AcceleRare strives for excellence in its research program and inclusiveness in its collaborations.
Initially, our research will focus on a selected set of rare diseases for which world-class mechanistic and clinical expertise is available in Switzerland. To develop mechanism-based therapeutic approaches, we have matched each disease with an appropriate drug discovery group. This collaborative effort allows a synergistic approach of an unprecedented scale towards drug discovery for rare diseases.
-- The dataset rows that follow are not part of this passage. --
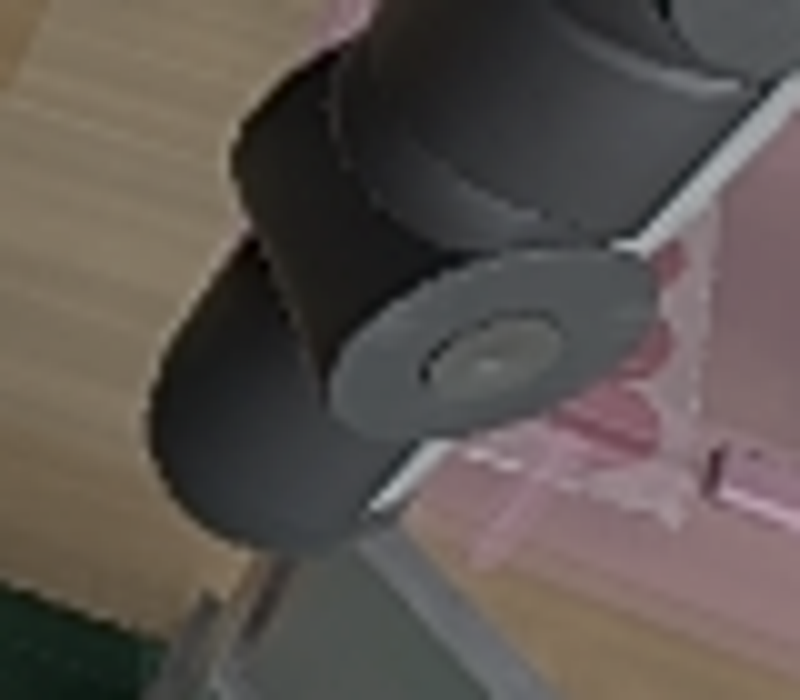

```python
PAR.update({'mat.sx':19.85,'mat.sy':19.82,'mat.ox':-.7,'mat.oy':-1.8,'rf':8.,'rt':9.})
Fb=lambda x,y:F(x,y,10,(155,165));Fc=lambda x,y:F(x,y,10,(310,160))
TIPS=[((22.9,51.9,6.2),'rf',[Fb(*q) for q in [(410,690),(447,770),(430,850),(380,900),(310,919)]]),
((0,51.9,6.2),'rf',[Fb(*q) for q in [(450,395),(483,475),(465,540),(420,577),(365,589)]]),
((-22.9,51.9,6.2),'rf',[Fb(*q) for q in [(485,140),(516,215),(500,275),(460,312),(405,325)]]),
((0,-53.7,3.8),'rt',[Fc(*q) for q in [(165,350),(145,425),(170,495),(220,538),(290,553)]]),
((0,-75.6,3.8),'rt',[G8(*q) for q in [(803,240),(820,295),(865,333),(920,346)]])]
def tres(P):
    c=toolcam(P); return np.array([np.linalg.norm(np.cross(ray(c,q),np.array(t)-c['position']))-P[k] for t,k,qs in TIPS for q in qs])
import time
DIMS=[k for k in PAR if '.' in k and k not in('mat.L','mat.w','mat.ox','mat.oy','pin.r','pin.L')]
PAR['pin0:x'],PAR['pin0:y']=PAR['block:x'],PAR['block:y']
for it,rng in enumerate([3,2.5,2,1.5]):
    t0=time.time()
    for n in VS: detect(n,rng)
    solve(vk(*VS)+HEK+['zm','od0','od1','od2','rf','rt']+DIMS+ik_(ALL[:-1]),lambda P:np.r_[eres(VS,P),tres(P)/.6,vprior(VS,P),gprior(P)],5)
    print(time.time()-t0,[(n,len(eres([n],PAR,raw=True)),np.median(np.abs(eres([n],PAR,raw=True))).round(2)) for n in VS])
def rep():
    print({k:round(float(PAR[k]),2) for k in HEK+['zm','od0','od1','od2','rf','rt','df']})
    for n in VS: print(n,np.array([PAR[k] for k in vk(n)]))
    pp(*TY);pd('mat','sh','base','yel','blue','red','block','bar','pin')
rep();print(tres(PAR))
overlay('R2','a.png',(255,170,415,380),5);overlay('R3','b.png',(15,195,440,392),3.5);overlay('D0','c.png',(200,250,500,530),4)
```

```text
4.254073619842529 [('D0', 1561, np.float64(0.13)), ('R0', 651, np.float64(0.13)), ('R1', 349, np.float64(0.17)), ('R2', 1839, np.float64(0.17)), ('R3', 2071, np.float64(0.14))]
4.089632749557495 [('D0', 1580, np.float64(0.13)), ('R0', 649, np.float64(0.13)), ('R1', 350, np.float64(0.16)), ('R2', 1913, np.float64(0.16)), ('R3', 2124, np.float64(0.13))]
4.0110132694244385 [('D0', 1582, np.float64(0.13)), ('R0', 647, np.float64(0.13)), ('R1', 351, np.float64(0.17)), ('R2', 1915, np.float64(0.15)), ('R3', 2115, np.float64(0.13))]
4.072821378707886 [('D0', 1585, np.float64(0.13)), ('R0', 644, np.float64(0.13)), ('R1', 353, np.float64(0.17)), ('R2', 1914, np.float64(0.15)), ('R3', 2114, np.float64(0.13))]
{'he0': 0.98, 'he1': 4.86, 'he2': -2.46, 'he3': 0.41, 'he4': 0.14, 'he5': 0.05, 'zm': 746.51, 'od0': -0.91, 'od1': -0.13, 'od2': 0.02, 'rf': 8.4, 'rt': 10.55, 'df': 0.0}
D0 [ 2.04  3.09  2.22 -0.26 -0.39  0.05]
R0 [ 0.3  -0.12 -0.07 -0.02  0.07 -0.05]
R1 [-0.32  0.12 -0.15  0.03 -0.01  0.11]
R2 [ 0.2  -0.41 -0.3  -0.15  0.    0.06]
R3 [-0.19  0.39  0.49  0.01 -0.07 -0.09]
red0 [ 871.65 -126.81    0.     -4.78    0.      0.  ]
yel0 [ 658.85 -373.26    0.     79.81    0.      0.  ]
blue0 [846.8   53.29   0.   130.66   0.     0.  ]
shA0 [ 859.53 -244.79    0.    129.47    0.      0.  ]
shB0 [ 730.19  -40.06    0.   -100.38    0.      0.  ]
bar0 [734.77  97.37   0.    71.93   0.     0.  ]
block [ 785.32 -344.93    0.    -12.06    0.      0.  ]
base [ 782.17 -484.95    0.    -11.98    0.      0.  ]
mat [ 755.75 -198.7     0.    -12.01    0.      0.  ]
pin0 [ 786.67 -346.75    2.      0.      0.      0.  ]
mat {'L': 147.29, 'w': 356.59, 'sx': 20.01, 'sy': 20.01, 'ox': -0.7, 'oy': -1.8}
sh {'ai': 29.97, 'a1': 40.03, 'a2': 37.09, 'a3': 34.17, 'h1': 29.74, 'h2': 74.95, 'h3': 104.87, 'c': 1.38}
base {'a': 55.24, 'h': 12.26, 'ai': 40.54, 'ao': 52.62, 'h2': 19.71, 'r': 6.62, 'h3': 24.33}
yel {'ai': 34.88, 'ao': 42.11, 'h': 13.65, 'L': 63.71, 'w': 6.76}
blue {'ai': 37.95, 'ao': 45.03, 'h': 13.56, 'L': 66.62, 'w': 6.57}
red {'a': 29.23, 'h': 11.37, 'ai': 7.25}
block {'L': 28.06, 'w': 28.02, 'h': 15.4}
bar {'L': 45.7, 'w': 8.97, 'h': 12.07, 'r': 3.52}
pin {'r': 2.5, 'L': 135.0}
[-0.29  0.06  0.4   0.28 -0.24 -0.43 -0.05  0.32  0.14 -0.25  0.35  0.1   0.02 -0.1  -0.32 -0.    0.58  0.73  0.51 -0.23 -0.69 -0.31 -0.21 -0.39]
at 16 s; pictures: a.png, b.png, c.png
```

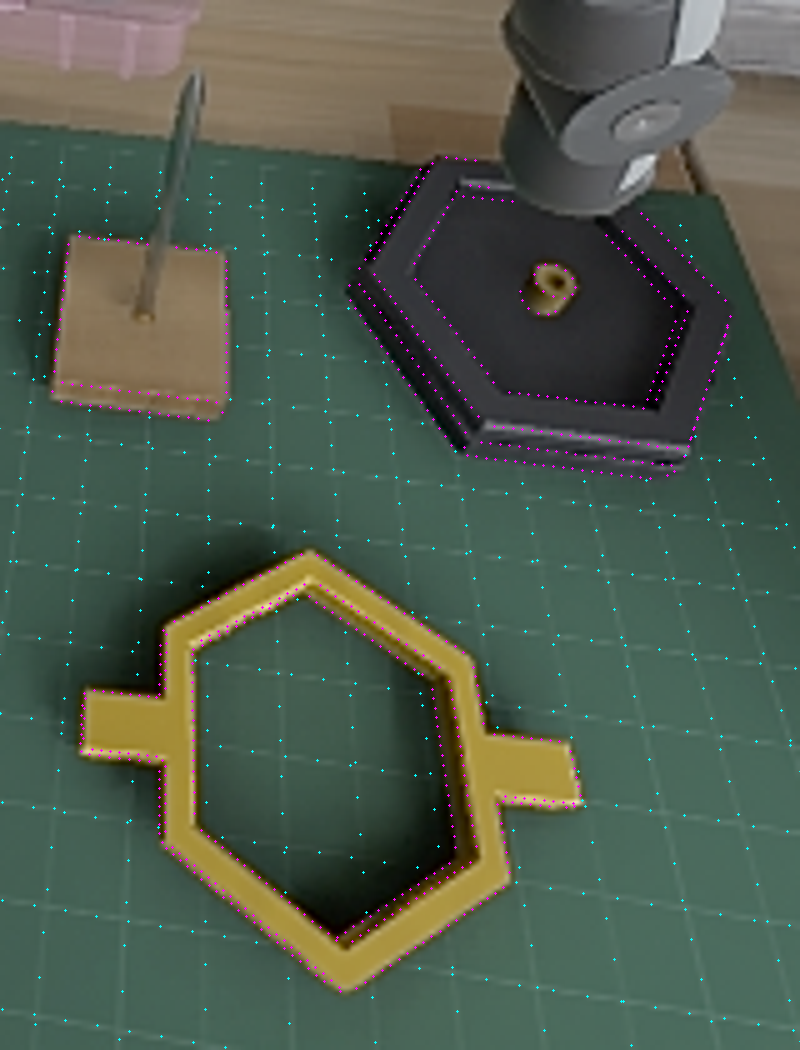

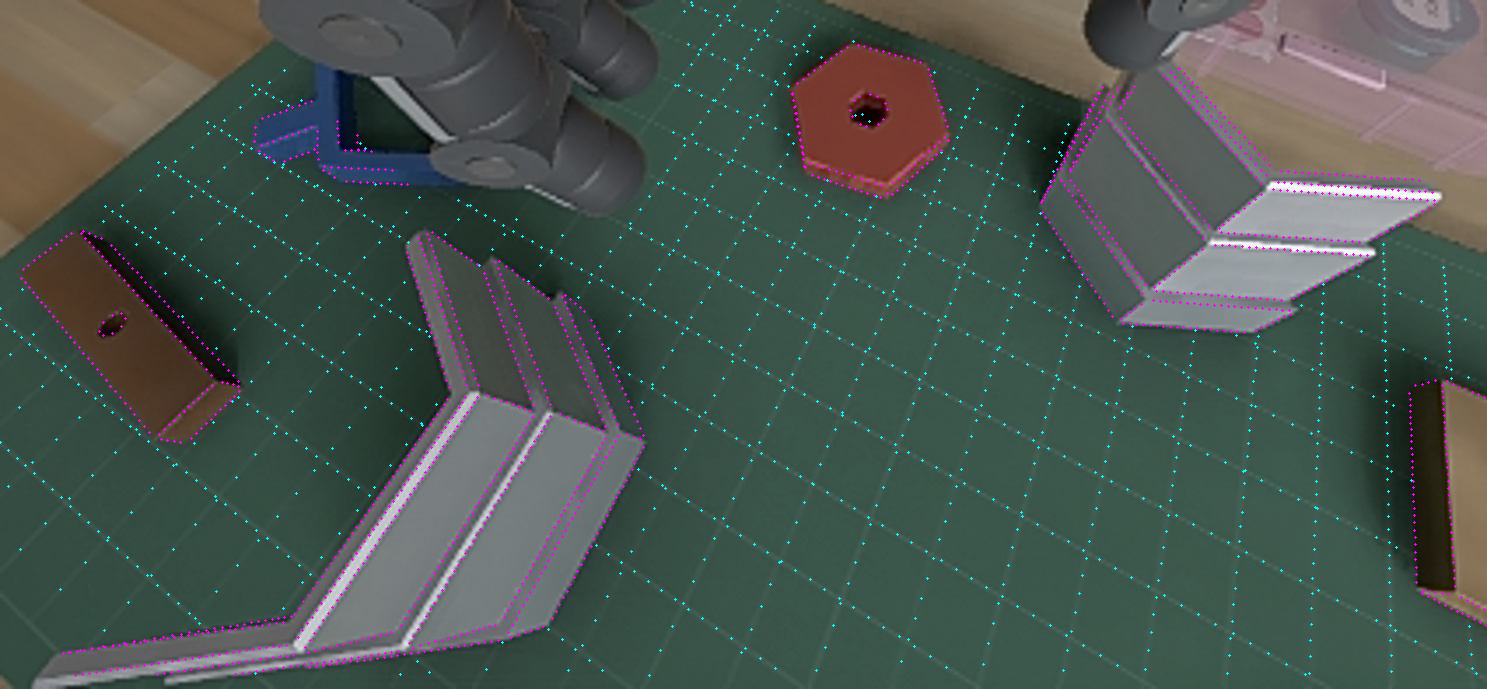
Our unique approach covers basic and applied research, proof-of-concept testing of clinical protocols, and research on societal impact (ethics, law, and management).
Selected rare diseases
- Methylmalonic aciduaria
- Hyaline fibromatosis syndrome
- Early childhood epilepsy
- Primary aldosteronism
- Autosomal dominant tubulointerstitial kidney disease
- Alpha1-antitrypsin deficiency
- Dent disease
- X-linked centronuclear myopathy
- GATA2 deficiency
- Urea cycle disorders
An interdisciplinary approach
The challenges posed by rare diseases cannot be overcome by individual efforts, but require an integrated, collaborative, and interdisciplinary approach. With AcceleRare, we combine state-of-the-art biomedical research with a research focus on the ethical, legal, and social implications of rare diseases and their treatments. Key features of AcceleRare include:
- Expanding and supporting the Swiss Rare Disease Registry
- Research programs into ethical, legal, and societal challenges faced by patients and their families
- Investigating the management of collaborative research projects
- Overcoming the challenges of data sharing and privacy
- Reaching out to patients, policy-makers, and society to identify solutions for the challenges posed by rare diseases
- Offering educational programs on rare diseases based on life-long learning (from high school to students, PhDs, and professionals)
- Bridging the gap between academia and industry to rapidly translate basic research into clinical practice.